There is a fruitful tension between two words whose difference is marked by only one letter. Add an “r” and fiction becomes friction. If we look at the etymological roots of both terms there appears a cunning contingency. Fiction derives from the Latin verb fingere “to shape, form, devise, feign” but also connotes “to knead, form out of clay”. Thereby fiction is not only an action of the mind but contains a strong materialist notion of a graspable and real material. Moreover, from this point of view fiction is connected to the earthly dimension represented by clay. If we want to perform the action of kneading we need clay, or the a priori idea or knowledge that clay is a material that can be worked and transformed—both into a useful bowl or an artistic figure.
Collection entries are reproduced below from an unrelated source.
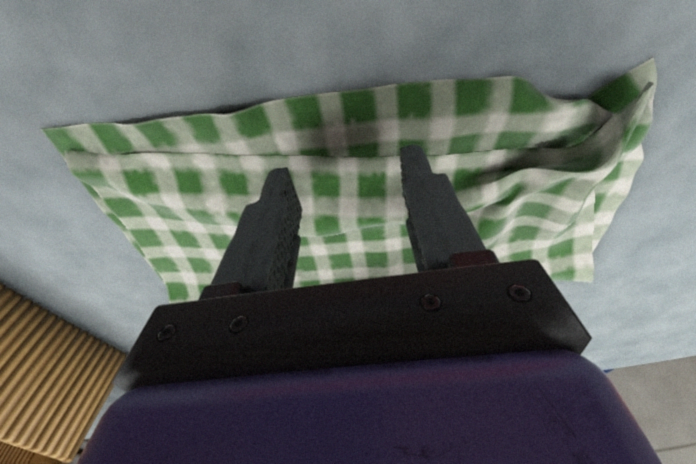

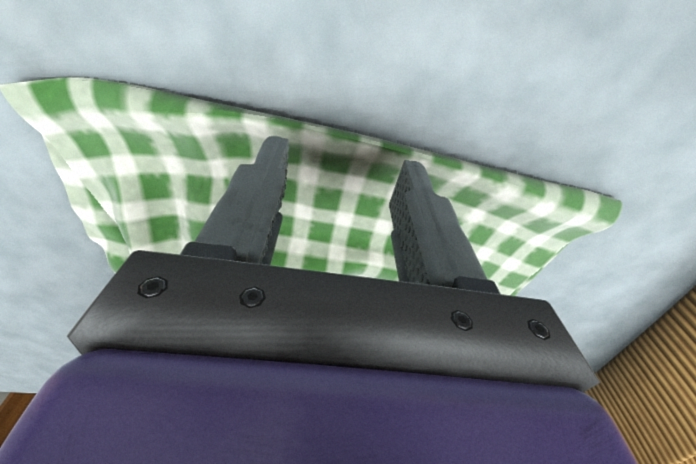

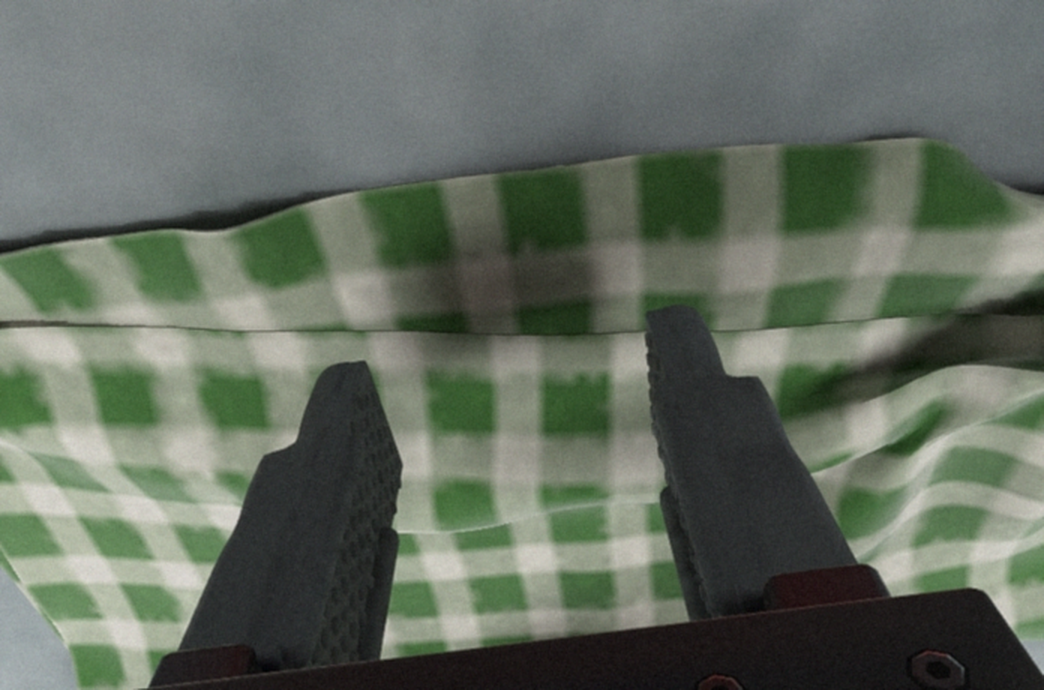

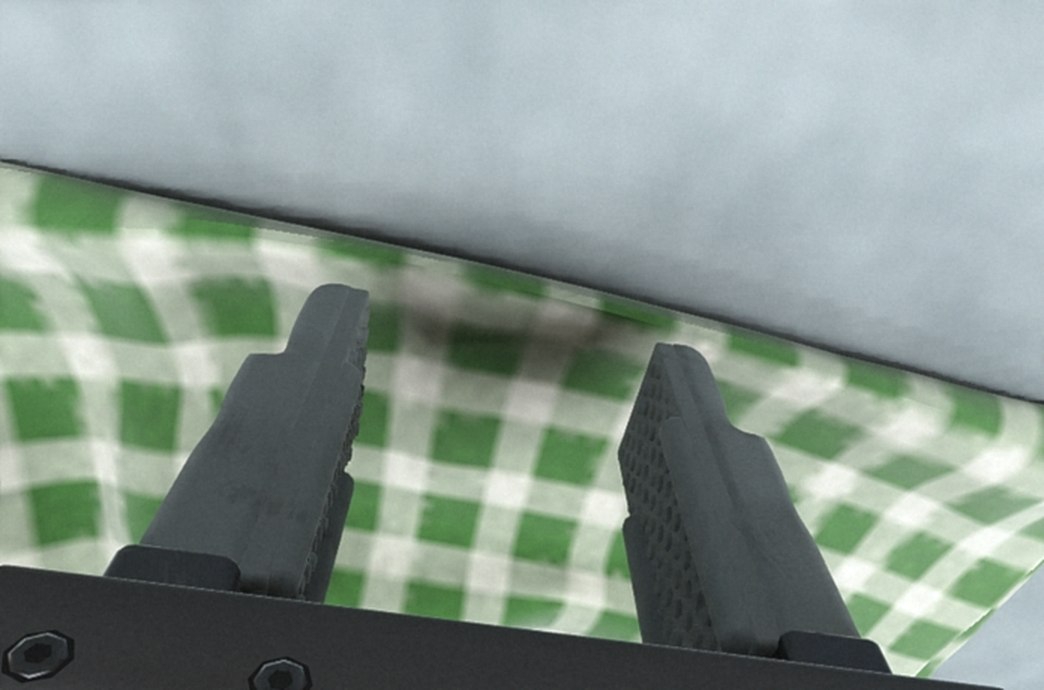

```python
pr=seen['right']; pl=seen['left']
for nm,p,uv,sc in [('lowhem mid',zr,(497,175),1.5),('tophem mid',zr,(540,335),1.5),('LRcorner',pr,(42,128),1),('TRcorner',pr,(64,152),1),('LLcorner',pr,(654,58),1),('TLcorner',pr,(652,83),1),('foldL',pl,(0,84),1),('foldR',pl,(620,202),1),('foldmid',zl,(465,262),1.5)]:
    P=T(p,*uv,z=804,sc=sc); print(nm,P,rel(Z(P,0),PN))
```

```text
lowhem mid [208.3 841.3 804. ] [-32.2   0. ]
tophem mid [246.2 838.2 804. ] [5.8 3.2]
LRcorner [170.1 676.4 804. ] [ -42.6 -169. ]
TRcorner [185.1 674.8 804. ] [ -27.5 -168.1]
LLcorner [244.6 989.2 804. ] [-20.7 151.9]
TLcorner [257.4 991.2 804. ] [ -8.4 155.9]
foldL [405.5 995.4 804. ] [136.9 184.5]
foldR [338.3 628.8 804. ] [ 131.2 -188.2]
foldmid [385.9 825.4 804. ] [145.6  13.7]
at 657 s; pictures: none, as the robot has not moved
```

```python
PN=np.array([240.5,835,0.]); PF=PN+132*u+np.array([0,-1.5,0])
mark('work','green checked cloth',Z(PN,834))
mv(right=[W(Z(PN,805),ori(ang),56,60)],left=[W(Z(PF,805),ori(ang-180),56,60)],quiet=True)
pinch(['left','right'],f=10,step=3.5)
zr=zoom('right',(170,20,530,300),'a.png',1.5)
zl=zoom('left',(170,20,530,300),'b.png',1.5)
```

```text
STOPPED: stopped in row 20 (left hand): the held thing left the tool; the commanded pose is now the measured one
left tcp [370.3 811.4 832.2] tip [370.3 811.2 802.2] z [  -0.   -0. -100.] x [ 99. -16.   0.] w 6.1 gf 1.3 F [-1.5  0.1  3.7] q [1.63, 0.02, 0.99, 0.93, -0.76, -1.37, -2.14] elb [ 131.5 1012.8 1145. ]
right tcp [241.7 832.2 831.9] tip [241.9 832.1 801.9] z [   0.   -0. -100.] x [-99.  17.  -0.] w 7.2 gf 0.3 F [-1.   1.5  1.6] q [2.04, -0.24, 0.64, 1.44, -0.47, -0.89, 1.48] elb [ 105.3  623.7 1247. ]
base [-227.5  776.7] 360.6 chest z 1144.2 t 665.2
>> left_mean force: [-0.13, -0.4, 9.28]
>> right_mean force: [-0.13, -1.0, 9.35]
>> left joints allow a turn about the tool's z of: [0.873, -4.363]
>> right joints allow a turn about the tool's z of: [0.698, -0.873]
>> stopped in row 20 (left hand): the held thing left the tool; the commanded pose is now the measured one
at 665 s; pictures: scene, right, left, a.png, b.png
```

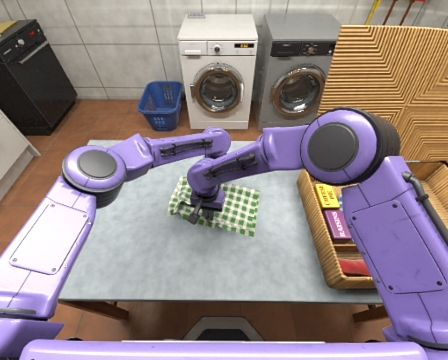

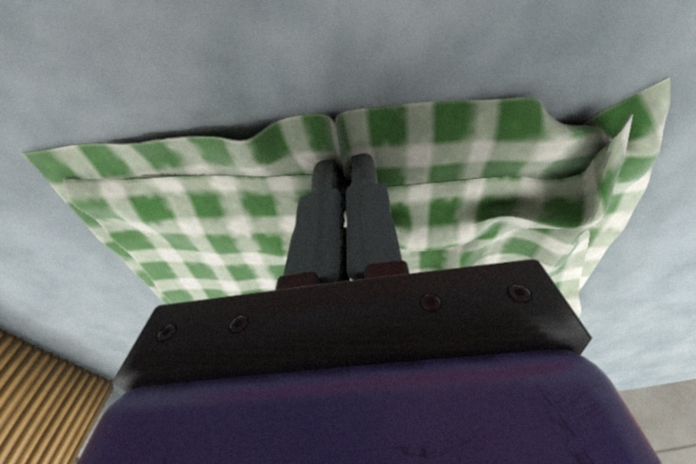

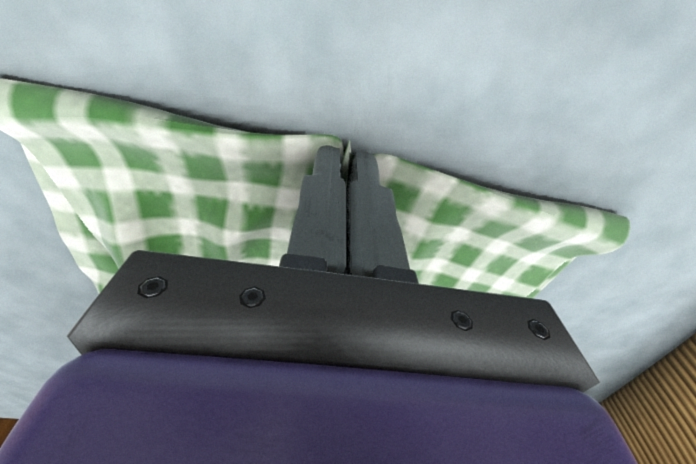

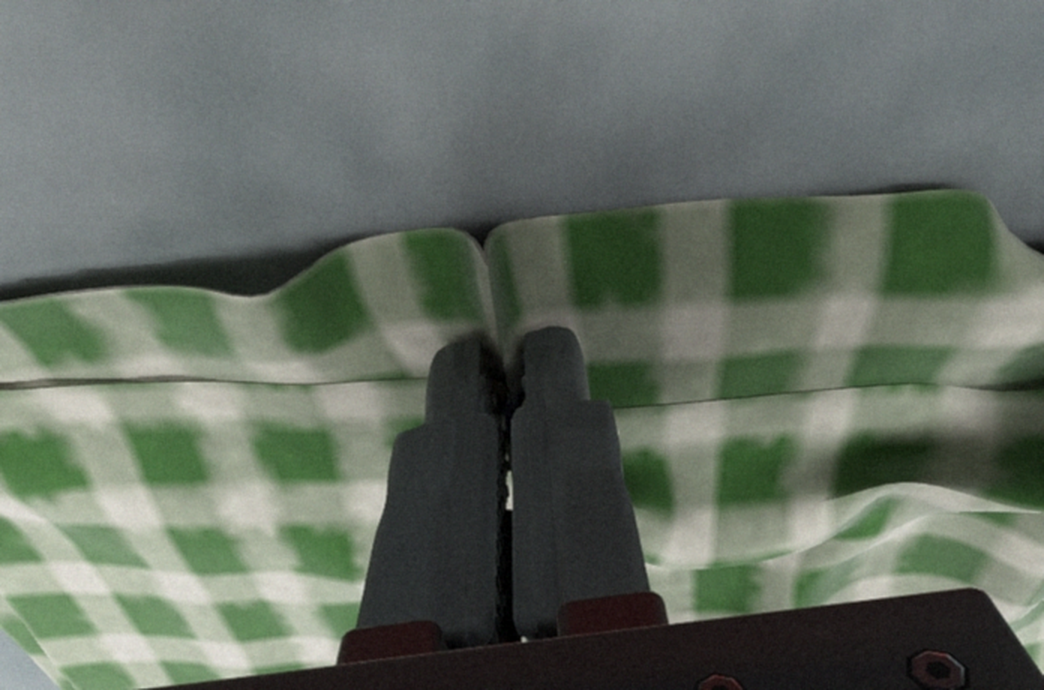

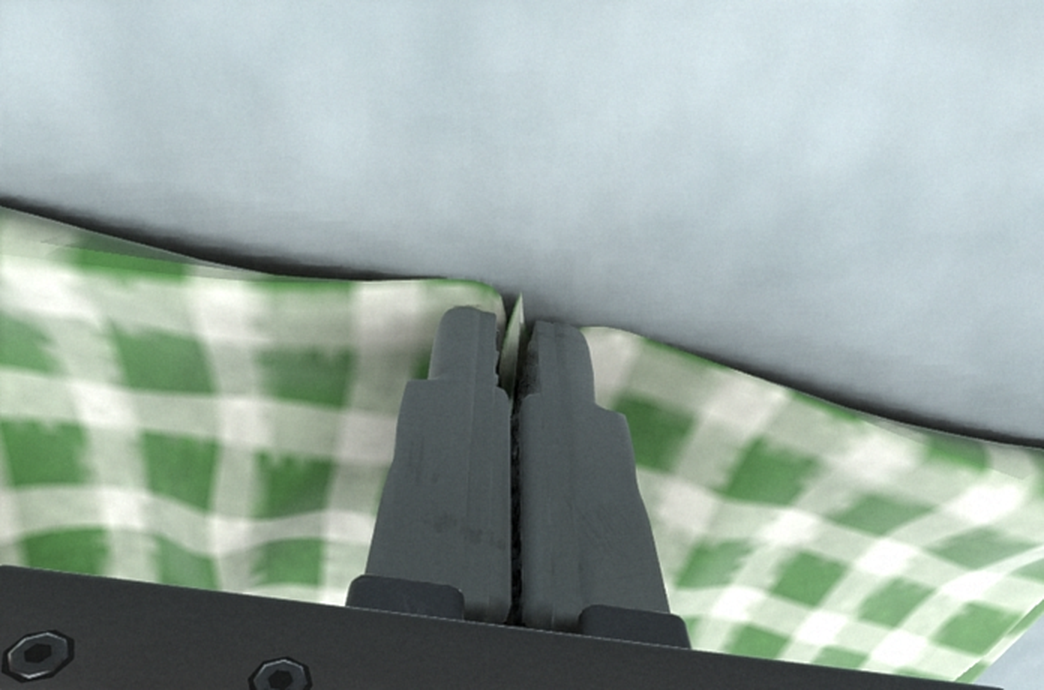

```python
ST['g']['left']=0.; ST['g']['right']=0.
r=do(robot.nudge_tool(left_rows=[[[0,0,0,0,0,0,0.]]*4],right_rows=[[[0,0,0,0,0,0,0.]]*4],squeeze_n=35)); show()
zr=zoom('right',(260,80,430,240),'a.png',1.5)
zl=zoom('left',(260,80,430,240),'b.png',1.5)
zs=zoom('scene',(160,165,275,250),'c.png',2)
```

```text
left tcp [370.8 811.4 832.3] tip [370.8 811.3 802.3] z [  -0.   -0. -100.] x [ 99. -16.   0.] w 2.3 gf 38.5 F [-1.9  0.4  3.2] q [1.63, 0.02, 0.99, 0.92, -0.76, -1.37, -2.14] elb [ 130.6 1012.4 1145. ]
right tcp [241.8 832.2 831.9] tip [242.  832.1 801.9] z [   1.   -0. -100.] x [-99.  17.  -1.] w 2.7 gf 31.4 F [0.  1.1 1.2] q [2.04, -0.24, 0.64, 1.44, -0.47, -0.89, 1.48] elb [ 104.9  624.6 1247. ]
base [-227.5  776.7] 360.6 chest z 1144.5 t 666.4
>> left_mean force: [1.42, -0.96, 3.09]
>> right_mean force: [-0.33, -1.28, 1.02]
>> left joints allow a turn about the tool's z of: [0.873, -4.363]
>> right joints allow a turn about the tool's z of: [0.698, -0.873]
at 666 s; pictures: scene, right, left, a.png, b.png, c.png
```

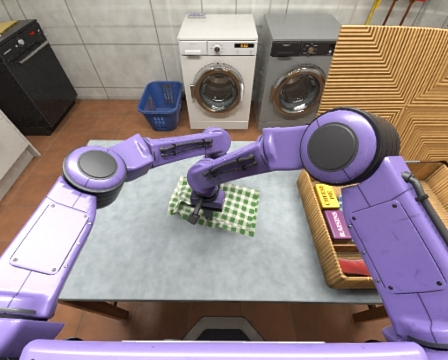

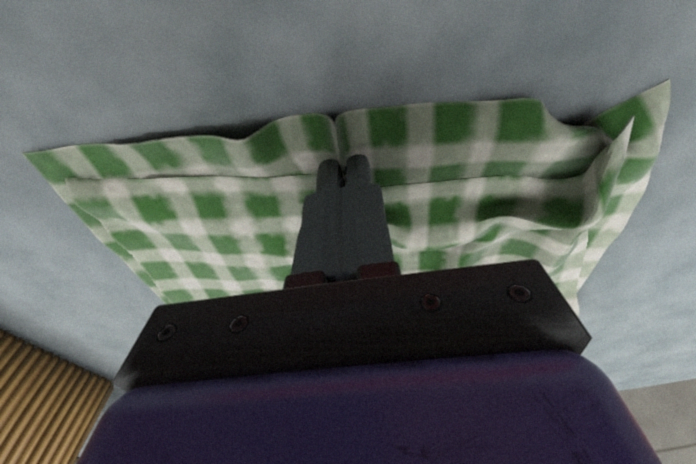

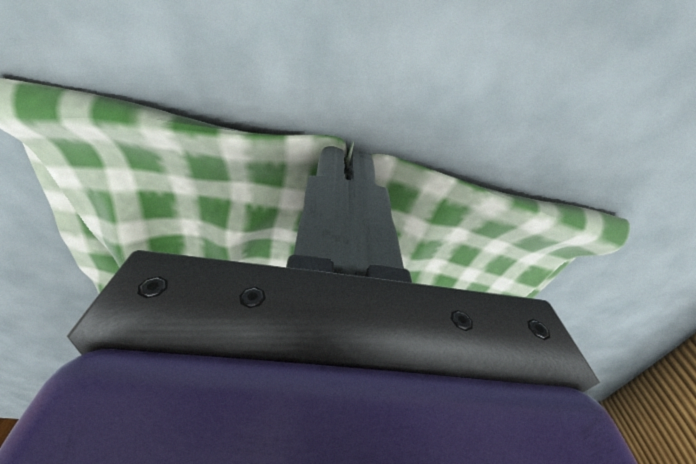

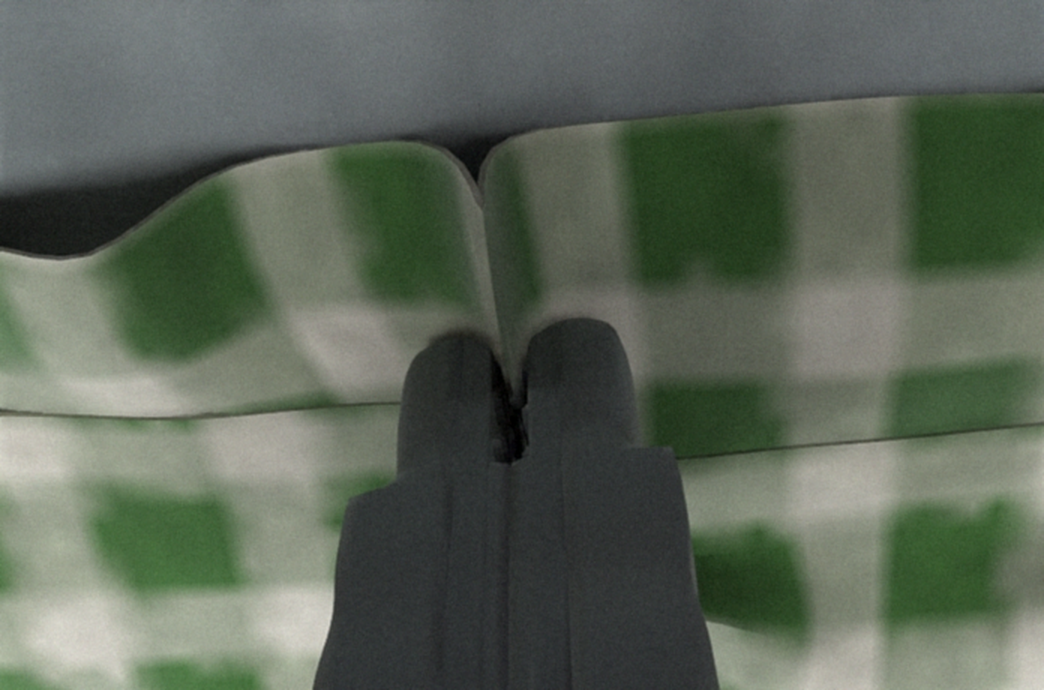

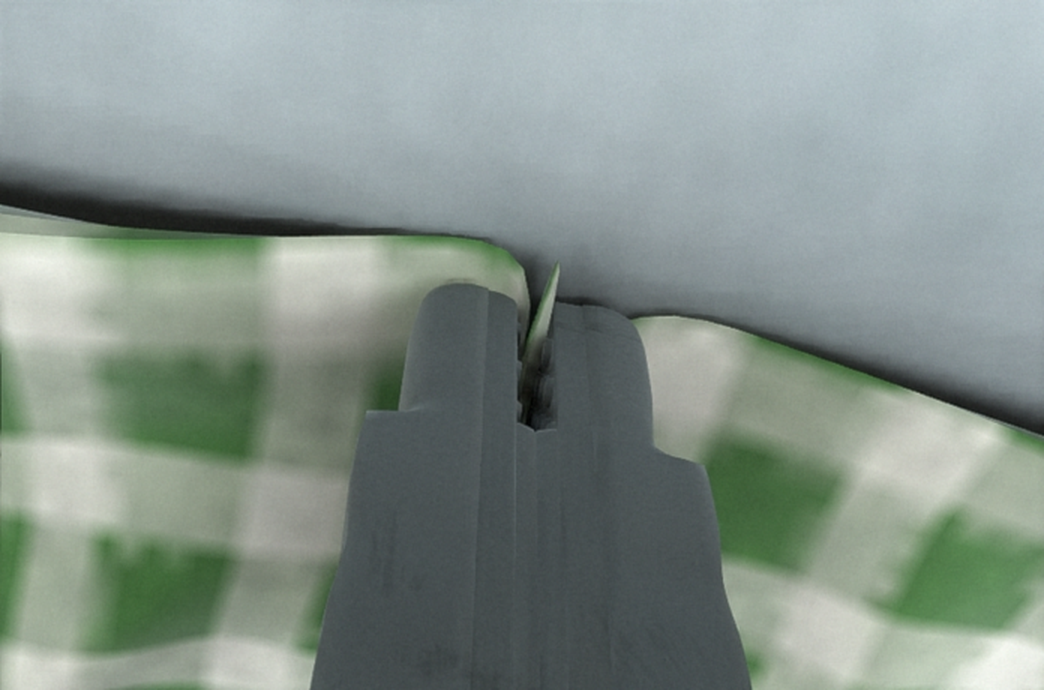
Friction is believed to derive from Sanskrit bhrinanti or Old Church Slavonic briti meaning “to cut, to shave”. It connotes a sense of resistance to motion and can figuratively mean “disagreement, clash, lack of harmony, mutual irritation”. In this sense, through friction the real material of clay is cut and shaved, towards a form of clay which lies within this raw material but has to be worked out. The earthly materials thus connect with those of the imagination, for the reality and fiction are inseparable. Let’s not forget that Odysseus, is considered to be the prototype of modern European man, the fictor (lat. for molder, sculptor) of deceit whose restless spirit is one of the keys to successful return home after his journey.